Tugas berikutnya sudah menanti.

Mengantar kue ke kedai kopi di pinggir laut.

Kedai kopi itu berderet di sepanjang dermaga.

Beratap seng, berdinding kain terpal yang dipadukan dengan papan triplek bekas. Di sana-sini ditempeli foto-foto artis ibukota yang berebut tempat dengan poster-poster iklan produk.

Lantainya dari papan-papan kayu yang berderit setiap kali diinjak.

Kadang ia berangkat sendiri, kadang ia diantar om kecilnya.

Adik ibunya yang menjadi sahabatnya sejak kecil.

Suatu kali, keranjang itu terlepas, kue-kue itu berhamburan di jalan.

Dengan gugup dan takut ia memunguti satu per satu kue itu, memasukkan ke keranjang kue. Lalu mengantarkan ke kedai kopi seperti biasa. Seolah-olah tak terjadi apa-apa.

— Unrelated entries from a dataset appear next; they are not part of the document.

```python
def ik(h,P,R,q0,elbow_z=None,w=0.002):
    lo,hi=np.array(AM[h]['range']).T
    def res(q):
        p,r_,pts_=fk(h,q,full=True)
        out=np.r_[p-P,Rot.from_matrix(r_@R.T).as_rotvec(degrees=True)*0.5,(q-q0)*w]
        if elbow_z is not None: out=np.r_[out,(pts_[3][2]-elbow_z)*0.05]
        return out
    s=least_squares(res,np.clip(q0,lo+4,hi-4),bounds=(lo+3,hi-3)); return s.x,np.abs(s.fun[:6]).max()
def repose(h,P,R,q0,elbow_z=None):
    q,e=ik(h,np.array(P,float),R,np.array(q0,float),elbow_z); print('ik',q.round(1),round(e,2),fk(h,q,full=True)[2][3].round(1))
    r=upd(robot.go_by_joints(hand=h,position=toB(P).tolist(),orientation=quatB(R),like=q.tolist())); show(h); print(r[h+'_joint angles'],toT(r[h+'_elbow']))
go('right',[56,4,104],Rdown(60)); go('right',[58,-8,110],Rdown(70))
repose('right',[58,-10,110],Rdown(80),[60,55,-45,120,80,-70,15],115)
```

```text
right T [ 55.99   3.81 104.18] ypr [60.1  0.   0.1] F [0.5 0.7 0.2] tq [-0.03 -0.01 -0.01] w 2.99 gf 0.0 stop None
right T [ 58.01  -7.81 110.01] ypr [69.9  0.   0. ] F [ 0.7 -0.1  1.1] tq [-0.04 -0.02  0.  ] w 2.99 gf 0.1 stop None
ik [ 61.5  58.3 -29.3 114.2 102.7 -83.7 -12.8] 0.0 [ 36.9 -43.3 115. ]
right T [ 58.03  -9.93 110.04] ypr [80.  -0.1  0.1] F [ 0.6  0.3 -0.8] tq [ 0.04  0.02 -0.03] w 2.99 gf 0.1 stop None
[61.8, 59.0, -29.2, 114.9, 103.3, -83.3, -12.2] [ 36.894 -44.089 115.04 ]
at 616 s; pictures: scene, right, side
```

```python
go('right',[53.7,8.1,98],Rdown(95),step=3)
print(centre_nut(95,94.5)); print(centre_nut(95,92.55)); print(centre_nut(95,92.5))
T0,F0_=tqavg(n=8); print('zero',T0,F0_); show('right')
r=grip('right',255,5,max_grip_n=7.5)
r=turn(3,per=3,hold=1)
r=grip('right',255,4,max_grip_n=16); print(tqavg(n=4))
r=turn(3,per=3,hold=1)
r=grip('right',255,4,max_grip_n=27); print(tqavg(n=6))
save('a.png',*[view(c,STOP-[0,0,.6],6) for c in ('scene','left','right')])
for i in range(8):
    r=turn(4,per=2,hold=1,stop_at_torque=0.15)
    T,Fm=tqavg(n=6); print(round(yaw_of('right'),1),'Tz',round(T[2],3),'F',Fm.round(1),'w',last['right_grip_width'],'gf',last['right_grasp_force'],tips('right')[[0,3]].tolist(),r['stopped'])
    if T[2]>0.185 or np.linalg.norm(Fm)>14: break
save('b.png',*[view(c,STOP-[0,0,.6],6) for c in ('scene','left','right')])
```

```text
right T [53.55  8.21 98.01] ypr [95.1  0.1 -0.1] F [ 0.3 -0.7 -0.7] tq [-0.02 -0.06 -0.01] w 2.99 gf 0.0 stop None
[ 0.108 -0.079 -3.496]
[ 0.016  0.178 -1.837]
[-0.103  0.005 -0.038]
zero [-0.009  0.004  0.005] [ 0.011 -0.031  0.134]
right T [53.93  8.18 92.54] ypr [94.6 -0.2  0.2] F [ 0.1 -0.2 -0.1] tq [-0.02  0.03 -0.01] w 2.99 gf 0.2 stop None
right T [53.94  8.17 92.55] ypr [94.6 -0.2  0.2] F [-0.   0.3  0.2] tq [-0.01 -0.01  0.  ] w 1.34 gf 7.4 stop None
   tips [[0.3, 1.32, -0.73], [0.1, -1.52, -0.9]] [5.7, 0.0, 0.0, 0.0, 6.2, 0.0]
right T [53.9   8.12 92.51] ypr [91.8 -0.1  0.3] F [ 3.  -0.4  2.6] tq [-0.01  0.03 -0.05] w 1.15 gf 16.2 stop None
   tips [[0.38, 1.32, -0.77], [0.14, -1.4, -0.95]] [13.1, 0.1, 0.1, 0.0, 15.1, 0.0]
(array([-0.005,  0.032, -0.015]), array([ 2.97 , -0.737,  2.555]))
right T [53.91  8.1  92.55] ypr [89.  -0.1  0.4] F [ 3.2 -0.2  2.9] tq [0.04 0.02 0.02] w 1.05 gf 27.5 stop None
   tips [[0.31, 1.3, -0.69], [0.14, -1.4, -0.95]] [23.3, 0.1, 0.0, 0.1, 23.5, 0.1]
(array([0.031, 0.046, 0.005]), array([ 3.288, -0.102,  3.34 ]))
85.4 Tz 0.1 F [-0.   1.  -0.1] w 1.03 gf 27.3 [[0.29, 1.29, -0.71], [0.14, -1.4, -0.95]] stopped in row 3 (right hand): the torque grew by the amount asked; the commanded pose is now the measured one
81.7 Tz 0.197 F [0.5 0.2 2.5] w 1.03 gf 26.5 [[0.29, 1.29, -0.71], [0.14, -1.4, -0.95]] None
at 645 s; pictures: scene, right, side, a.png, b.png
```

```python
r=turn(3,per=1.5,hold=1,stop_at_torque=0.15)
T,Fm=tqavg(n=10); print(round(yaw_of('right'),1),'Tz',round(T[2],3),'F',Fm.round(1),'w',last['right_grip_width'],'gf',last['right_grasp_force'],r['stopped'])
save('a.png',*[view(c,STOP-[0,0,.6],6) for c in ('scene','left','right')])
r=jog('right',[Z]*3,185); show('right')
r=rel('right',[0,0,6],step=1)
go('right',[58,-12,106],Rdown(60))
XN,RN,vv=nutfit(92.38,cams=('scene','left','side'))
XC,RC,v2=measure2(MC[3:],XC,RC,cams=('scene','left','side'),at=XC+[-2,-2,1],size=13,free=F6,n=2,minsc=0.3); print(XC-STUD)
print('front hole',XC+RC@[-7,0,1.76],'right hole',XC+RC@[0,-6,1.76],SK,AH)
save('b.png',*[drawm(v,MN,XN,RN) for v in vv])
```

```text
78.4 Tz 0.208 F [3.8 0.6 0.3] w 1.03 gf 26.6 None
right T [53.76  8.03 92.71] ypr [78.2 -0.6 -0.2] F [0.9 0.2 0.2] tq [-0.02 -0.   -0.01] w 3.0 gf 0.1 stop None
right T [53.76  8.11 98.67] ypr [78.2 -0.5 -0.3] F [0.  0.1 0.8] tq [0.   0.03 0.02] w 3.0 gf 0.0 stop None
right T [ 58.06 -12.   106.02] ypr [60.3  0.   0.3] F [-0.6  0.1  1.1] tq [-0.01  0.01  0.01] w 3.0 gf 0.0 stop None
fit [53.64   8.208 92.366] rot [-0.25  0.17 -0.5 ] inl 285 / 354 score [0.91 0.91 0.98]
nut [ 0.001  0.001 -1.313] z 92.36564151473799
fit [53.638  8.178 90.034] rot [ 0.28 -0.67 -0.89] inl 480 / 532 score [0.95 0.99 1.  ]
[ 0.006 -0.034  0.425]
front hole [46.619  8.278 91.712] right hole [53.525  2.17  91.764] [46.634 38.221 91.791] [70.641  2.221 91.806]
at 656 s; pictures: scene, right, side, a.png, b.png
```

Itu menjadi rahasia kecilnya, yang tak pernah ia ceritakan kepada siapapun.

Termasuk ibunya.

Beberapa hari setelah peristiwa itu, ibunya mengatakan bahwa ia tak perlu lagi mengantar kue ke kedai kopi di pinggir laut.

Ibunya tak mengatakan apa-apa, hanya wajahnya tampak sedikit muram.

Perlu bertahun-tahun bagi gadis kecil itu untuk memahami hubungan antara rahasia kecilnya dengan berhentinya kegiatan mengantar kue.

Sesungguhnya ia sedikit menyukai kegiatan mengantar kue ke pinggir laut itu.

Karena selepas mengantar kue, ia akan berjalan pelahan menyusuri jalanan di tepi laut.

Ah, sebetulnya tepi sungai. Sungai yang sangat lebar dengan air yang sewarna kopi susu.

Udara masih terasa sejuk, angin sungai Indragiri yang berhembus terasa dingin menyentuh wajahnya.

Di kejauhan, di seberang pulau, kerlip lampu terlihat begitu indah.

Ia berjanji, suatu hari nanti, ia akan pergi jauh.

Meninggalkan tanah kelahirannya, melintasi sungai, mencari cahayanya sendiri.

Ia sungguh tak menduga, hanya beberapa bulan berselang, ia betul-betul pergi.

Meninggalkan jejak kecil pada lorong-lorong masa lalu.

Pada jembatan-jembatan kayu, pohon-pohon nyiur, batang-batang tebu yang dijual di pinggir jalan.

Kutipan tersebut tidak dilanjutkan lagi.